Normally we don’t give any credence to Zoë's star-spotting – to her every man in a tuxedo is Pierce Brosnan, every grey-haired gent drinking red wine is Anthony Hopkins and every petite brunette eyeing the security cameras is Winona Ryder. Even if we're at the Churchill Square mall. But in this location, it actually seems feasible.

'He's so sexy, isn't he?' she continues, leering over at his sleepy, stubbly face.

I roll my eyes – considering she's only twenty-five, Zoë is partial to a strange array of retro crushes. I blame the repeats on Living TV.

'I think it's a sign!' she decides.

'Of what?' I laugh.

‘That I'm going to shag a celebrity!’

‘Well, law of averages, it's going to happen sooner or later.'

'I'll have you know I've been very restrained lately,' she sniffs.

'No more single fathers, child psychologists or male nurses?' I check.

'No, I've cut right back!' Zoë looks pious.

'Conserving your energy for this trip?'

She nods eagerly. Men of America beware.

'So what did you want to talk about?' she tilts her head expectantly.

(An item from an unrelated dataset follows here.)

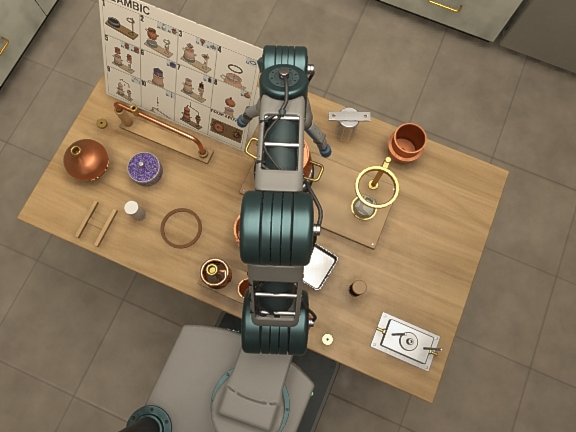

Suddenly I can't do it. The timing is all out. She's hyped up about the trip and I don't want to see the work-of-art that is her eye make-up streaking on my account. Maybe it's best I wait until we're all together?

'Lara?' Zoë tries to prompt a response.

'I just wanted to make sure you'd get here before Elliot and Elise – you know how I feel about seeing him with her …' It's only half a lie – I am genuinely queasy at the prospect.